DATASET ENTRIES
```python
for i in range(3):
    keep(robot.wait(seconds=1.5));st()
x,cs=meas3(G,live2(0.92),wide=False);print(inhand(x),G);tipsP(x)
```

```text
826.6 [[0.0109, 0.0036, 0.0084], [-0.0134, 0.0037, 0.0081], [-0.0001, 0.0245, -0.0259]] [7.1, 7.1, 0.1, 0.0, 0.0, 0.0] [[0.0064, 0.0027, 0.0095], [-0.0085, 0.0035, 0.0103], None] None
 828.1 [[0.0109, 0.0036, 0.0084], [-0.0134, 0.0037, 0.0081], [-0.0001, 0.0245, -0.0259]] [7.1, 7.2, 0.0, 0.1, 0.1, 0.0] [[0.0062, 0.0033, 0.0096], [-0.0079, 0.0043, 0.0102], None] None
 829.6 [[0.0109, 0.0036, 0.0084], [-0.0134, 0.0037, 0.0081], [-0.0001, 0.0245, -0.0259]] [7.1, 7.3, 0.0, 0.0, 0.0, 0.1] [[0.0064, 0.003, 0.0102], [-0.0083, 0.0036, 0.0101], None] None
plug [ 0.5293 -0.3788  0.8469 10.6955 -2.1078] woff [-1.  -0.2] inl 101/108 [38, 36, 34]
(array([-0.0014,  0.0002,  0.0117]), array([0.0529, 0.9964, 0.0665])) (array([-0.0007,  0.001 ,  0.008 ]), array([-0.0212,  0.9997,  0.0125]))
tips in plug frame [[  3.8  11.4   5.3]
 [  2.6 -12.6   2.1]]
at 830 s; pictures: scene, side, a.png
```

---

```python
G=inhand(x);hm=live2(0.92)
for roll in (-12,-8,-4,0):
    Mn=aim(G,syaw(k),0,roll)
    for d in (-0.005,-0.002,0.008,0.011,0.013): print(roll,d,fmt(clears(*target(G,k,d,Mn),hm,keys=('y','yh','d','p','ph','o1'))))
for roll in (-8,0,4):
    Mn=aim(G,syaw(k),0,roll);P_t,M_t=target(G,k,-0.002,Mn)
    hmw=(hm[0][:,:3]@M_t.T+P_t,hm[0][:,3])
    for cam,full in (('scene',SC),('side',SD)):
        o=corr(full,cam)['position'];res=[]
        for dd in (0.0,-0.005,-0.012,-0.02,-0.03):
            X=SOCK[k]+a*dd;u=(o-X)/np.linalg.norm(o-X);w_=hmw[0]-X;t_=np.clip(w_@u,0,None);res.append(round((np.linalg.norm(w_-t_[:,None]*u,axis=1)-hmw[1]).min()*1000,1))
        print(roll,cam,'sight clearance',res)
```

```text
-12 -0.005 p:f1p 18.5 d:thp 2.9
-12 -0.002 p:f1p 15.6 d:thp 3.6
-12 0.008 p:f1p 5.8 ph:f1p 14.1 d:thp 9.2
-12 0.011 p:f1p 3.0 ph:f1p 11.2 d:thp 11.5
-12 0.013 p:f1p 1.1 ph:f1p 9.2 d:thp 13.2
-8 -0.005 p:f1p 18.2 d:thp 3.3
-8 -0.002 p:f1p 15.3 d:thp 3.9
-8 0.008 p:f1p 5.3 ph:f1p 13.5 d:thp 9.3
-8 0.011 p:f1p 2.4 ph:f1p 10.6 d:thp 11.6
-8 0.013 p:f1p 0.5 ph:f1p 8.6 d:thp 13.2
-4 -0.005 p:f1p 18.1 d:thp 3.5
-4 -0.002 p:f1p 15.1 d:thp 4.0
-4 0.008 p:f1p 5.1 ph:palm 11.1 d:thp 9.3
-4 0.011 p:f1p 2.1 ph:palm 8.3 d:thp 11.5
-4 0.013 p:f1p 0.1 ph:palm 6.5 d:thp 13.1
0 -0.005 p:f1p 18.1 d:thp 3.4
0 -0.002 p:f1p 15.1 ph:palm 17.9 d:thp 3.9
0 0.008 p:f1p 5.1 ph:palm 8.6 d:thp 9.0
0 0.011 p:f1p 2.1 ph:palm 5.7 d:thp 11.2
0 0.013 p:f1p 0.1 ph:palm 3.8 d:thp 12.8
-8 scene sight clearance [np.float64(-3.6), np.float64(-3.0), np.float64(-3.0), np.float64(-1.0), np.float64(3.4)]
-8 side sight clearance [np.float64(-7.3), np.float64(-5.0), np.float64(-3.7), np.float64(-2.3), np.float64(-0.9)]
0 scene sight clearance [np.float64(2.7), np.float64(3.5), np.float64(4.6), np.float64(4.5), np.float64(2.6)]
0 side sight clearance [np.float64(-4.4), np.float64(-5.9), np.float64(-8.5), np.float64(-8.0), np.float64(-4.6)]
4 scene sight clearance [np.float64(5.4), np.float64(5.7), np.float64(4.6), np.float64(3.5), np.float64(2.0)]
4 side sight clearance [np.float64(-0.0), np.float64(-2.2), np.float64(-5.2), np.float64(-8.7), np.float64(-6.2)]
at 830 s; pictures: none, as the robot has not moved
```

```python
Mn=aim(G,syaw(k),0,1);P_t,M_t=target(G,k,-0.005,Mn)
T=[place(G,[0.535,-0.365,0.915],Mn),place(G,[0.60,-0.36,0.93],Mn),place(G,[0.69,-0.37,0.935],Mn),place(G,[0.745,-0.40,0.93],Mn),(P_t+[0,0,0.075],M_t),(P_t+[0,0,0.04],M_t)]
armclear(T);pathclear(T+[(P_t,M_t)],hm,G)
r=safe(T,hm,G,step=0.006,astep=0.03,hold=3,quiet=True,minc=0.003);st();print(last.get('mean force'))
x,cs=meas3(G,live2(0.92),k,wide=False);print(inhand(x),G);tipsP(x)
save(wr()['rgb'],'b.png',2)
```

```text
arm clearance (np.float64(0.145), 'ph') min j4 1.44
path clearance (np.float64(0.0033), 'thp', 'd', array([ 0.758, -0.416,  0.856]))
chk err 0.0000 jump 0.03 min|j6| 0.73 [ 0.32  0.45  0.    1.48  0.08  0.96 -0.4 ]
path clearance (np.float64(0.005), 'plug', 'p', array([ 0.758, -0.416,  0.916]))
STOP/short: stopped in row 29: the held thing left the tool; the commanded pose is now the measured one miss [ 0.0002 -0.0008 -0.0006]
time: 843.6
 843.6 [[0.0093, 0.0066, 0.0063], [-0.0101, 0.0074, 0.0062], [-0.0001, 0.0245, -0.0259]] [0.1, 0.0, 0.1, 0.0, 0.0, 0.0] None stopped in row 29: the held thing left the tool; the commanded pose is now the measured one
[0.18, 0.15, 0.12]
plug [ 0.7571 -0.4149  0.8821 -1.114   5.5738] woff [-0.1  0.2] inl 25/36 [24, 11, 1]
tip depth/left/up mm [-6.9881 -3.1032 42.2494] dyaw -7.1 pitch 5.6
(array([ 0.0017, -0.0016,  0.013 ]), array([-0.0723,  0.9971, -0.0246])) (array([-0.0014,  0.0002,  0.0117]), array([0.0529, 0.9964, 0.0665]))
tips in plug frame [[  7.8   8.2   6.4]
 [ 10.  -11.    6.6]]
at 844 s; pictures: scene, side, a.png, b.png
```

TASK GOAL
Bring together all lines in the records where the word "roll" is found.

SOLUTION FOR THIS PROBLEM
for roll in (-12,-8,-4,0):
    Mn=aim(G,syaw(k),0,roll)
    for d in (-0.005,-0.002,0.008,0.011,0.013): print(roll,d,fmt(clears(*target(G,k,d,Mn),hm,keys=('y','yh','d','p','ph','o1'))))
for roll in (-8,0,4):
    Mn=aim(G,syaw(k),0,roll);P_t,M_t=target(G,k,-0.002,Mn)
        print(roll,cam,'sight clearance',res)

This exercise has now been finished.